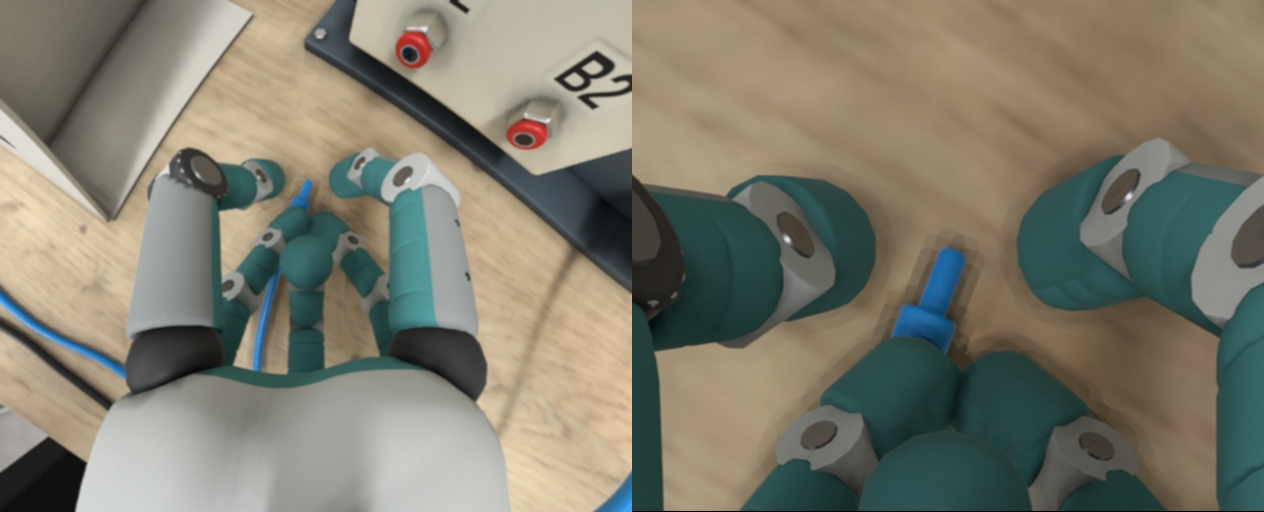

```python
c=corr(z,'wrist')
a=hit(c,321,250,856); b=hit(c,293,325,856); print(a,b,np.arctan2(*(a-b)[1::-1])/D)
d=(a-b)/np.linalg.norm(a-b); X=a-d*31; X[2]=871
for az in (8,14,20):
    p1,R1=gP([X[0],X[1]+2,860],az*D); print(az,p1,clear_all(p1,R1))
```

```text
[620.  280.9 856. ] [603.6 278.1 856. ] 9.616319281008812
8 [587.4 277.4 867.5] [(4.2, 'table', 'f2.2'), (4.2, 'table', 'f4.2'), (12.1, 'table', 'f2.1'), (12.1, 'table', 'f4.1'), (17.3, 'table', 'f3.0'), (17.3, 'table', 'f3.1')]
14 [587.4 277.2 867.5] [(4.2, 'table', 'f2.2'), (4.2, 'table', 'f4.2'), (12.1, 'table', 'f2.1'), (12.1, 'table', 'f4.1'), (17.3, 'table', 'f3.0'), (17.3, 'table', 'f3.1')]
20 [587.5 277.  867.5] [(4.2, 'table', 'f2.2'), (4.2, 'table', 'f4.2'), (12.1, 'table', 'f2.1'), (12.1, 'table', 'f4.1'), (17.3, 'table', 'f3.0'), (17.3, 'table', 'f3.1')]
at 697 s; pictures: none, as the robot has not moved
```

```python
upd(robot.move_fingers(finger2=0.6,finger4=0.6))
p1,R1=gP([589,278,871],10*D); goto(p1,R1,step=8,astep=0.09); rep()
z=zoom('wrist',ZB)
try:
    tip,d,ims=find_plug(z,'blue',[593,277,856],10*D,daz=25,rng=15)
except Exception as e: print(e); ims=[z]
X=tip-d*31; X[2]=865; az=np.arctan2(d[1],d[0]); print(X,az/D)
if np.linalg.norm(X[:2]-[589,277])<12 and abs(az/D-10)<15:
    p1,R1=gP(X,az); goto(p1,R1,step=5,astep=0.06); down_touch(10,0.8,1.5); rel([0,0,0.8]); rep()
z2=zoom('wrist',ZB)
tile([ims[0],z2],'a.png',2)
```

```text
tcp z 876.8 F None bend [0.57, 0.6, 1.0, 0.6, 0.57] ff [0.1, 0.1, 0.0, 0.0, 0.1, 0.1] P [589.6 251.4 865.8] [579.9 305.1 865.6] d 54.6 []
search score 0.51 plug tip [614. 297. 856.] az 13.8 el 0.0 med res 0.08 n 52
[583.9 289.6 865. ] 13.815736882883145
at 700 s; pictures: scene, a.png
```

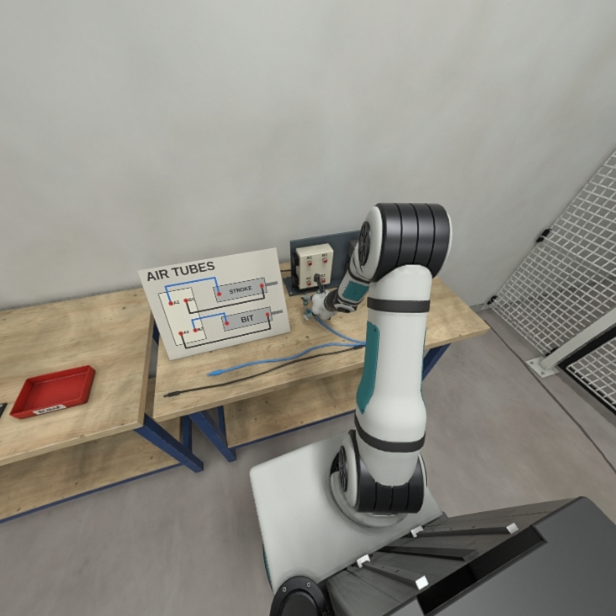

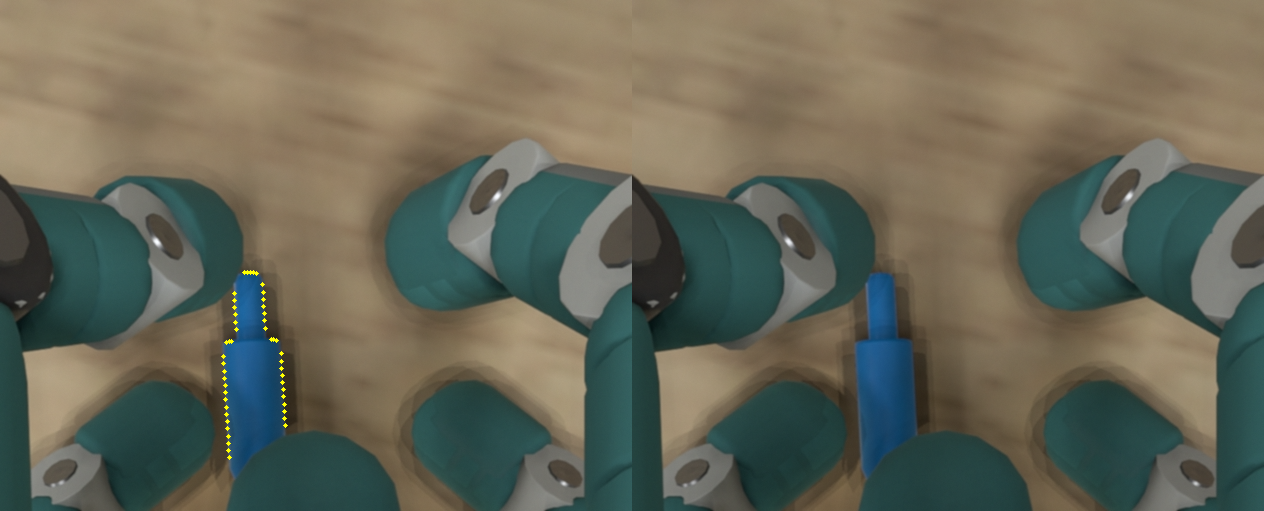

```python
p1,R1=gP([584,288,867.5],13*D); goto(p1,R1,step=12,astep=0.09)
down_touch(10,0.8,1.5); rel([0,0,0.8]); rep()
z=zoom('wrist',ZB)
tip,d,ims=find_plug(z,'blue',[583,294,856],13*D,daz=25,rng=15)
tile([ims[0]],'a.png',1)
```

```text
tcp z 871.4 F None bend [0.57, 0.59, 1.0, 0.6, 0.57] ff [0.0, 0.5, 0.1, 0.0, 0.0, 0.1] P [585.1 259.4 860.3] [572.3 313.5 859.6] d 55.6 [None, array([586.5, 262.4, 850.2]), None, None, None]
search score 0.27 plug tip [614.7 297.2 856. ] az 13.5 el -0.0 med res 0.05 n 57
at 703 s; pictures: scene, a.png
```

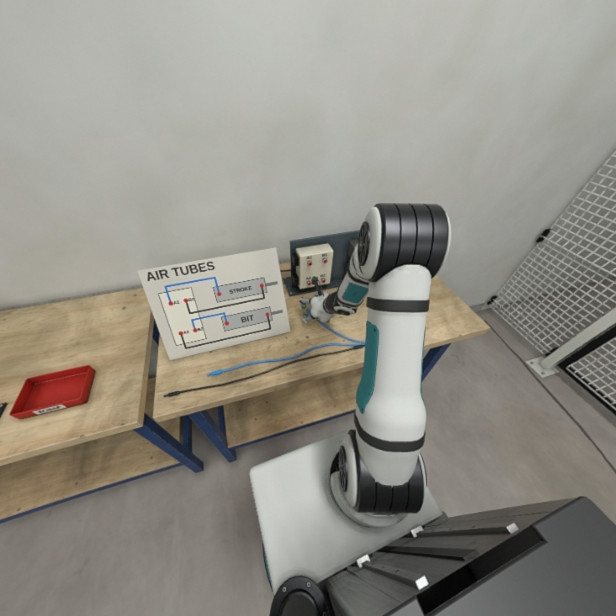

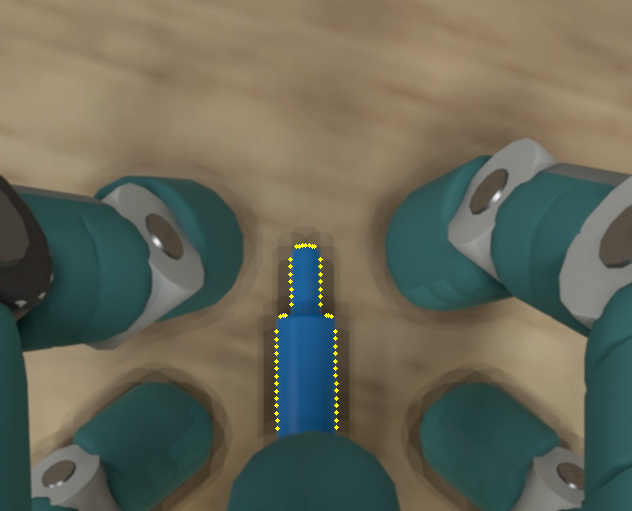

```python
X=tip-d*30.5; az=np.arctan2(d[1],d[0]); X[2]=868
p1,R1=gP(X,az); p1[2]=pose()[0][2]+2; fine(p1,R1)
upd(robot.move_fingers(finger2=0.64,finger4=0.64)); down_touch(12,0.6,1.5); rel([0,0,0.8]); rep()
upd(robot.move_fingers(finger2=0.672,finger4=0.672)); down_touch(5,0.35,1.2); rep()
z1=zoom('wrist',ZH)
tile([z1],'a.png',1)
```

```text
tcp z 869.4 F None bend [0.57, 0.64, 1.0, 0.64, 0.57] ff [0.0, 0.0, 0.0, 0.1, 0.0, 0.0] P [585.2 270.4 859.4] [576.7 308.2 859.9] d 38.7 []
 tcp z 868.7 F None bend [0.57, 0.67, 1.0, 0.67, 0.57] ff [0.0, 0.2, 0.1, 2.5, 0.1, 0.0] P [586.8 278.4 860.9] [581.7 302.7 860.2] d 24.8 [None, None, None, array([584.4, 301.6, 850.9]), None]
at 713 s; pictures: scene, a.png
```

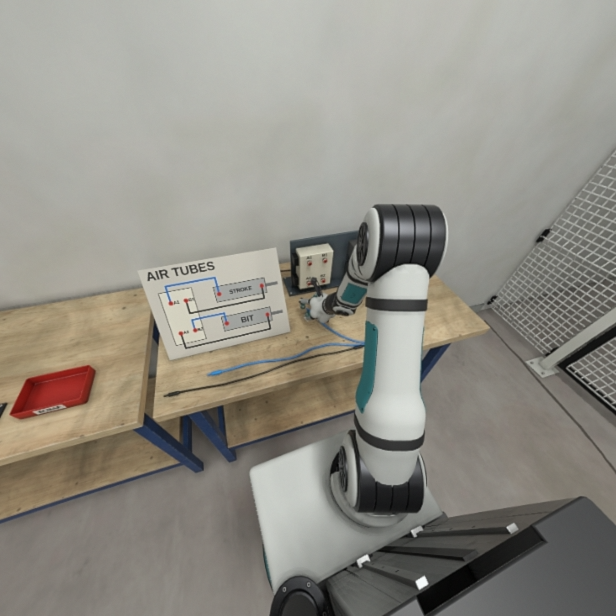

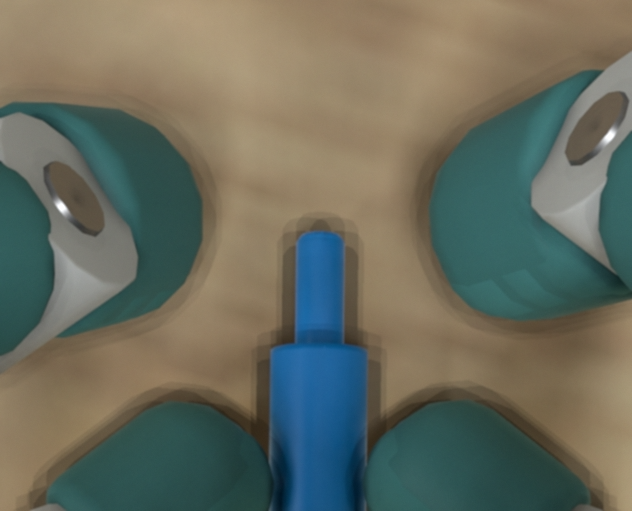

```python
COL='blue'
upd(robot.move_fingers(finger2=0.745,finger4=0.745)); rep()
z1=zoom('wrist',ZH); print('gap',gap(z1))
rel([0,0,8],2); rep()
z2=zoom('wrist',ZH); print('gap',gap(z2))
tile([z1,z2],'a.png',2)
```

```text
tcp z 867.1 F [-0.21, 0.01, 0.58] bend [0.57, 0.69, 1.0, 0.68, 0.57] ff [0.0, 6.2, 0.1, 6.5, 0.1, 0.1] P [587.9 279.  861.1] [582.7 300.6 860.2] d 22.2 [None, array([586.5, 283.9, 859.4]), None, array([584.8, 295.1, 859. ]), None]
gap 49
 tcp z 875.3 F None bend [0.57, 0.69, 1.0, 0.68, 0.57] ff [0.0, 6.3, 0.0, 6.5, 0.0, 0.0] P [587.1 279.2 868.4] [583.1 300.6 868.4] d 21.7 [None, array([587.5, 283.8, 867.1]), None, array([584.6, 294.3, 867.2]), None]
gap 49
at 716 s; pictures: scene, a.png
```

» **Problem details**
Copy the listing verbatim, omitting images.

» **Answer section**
```python
c=corr(z,'wrist')
a=hit(c,321,250,856); b=hit(c,293,325,856); print(a,b,np.arctan2(*(a-b)[1::-1])/D)
d=(a-b)/np.linalg.norm(a-b); X=a-d*31; X[2]=871
for az in (8,14,20):
    p1,R1=gP([X[0],X[1]+2,860],az*D); print(az,p1,clear_all(p1,R1))
```

```text
[620.  280.9 856. ] [603.6 278.1 856. ] 9.616319281008812
8 [587.4 277.4 867.5] [(4.2, 'table', 'f2.2'), (4.2, 'table', 'f4.2'), (12.1, 'table', 'f2.1'), (12.1, 'table', 'f4.1'), (17.3, 'table', 'f3.0'), (17.3, 'table', 'f3.1')]
14 [587.4 277.2 867.5] [(4.2, 'table', 'f2.2'), (4.2, 'table', 'f4.2'), (12.1, 'table', 'f2.1'), (12.1, 'table', 'f4.1'), (17.3, 'table', 'f3.0'), (17.3, 'table', 'f3.1')]
20 [587.5 277.  867.5] [(4.2, 'table', 'f2.2'), (4.2, 'table', 'f4.2'), (12.1, 'table', 'f2.1'), (12.1, 'table', 'f4.1'), (17.3, 'table', 'f3.0'), (17.3, 'table', 'f3.1')]
at 697 s; pictures: none, as the robot has not moved
```

```python
upd(robot.move_fingers(finger2=0.6,finger4=0.6))
p1,R1=gP([589,278,871],10*D); goto(p1,R1,step=8,astep=0.09); rep()
z=zoom('wrist',ZB)
try:
    tip,d,ims=find_plug(z,'blue',[593,277,856],10*D,daz=25,rng=15)
except Exception as e: print(e); ims=[z]
X=tip-d*31; X[2]=865; az=np.arctan2(d[1],d[0]); print(X,az/D)
if np.linalg.norm(X[:2]-[589,277])<12 and abs(az/D-10)<15:
    p1,R1=gP(X,az); goto(p1,R1,step=5,astep=0.06); down_touch(10,0.8,1.5); rel([0,0,0.8]); rep()
z2=zoom('wrist',ZB)
tile([ims[0],z2],'a.png',2)
```

```text
tcp z 876.8 F None bend [0.57, 0.6, 1.0, 0.6, 0.57] ff [0.1, 0.1, 0.0, 0.0, 0.1, 0.1] P [589.6 251.4 865.8] [579.9 305.1 865.6] d 54.6 []
search score 0.51 plug tip [614. 297. 856.] az 13.8 el 0.0 med res 0.08 n 52
[583.9 289.6 865. ] 13.815736882883145
at 700 s; pictures: scene, a.png
```



```python
p1,R1=gP([584,288,867.5],13*D); goto(p1,R1,step=12,astep=0.09)
down_touch(10,0.8,1.5); rel([0,0,0.8]); rep()
z=zoom('wrist',ZB)
tip,d,ims=find_plug(z,'blue',[583,294,856],13*D,daz=25,rng=15)
tile([ims[0]],'a.png',1)
```

```text
tcp z 871.4 F None bend [0.57, 0.59, 1.0, 0.6, 0.57] ff [0.0, 0.5, 0.1, 0.0, 0.0, 0.1] P [585.1 259.4 860.3] [572.3 313.5 859.6] d 55.6 [None, array([586.5, 262.4, 850.2]), None, None, None]
search score 0.27 plug tip [614.7 297.2 856. ] az 13.5 el -0.0 med res 0.05 n 57
at 703 s; pictures: scene, a.png
```



```python
X=tip-d*30.5; az=np.arctan2(d[1],d[0]); X[2]=868
p1,R1=gP(X,az); p1[2]=pose()[0][2]+2; fine(p1,R1)
upd(robot.move_fingers(finger2=0.64,finger4=0.64)); down_touch(12,0.6,1.5); rel([0,0,0.8]); rep()
upd(robot.move_fingers(finger2=0.672,finger4=0.672)); down_touch(5,0.35,1.2); rep()
z1=zoom('wrist',ZH)
tile([z1],'a.png',1)
```

```text
tcp z 869.4 F None bend [0.57, 0.64, 1.0, 0.64, 0.57] ff [0.0, 0.0, 0.0, 0.1, 0.0, 0.0] P [585.2 270.4 859.4] [576.7 308.2 859.9] d 38.7 []
 tcp z 868.7 F None bend [0.57, 0.67, 1.0, 0.67, 0.57] ff [0.0, 0.2, 0.1, 2.5, 0.1, 0.0] P [586.8 278.4 860.9] [581.7 302.7 860.2] d 24.8 [None, None, None, array([584.4, 301.6, 850.9]), None]
at 713 s; pictures: scene, a.png
```



```python
COL='blue'
upd(robot.move_fingers(finger2=0.745,finger4=0.745)); rep()
z1=zoom('wrist',ZH); print('gap',gap(z1))
rel([0,0,8],2); rep()
z2=zoom('wrist',ZH); print('gap',gap(z2))
tile([z1,z2],'a.png',2)
```

```text
tcp z 867.1 F [-0.21, 0.01, 0.58] bend [0.57, 0.69, 1.0, 0.68, 0.57] ff [0.0, 6.2, 0.1, 6.5, 0.1, 0.1] P [587.9 279.  861.1] [582.7 300.6 860.2] d 22.2 [None, array([586.5, 283.9, 859.4]), None, array([584.8, 295.1, 859. ]), None]
gap 49
 tcp z 875.3 F None bend [0.57, 0.69, 1.0, 0.68, 0.57] ff [0.0, 6.3, 0.0, 6.5, 0.0, 0.0] P [587.1 279.2 868.4] [583.1 300.6 868.4] d 21.7 [None, array([587.5, 283.8, 867.1]), None, array([584.6, 294.3, 867.2]), None]
gap 49
at 716 s; pictures: scene, a.png
```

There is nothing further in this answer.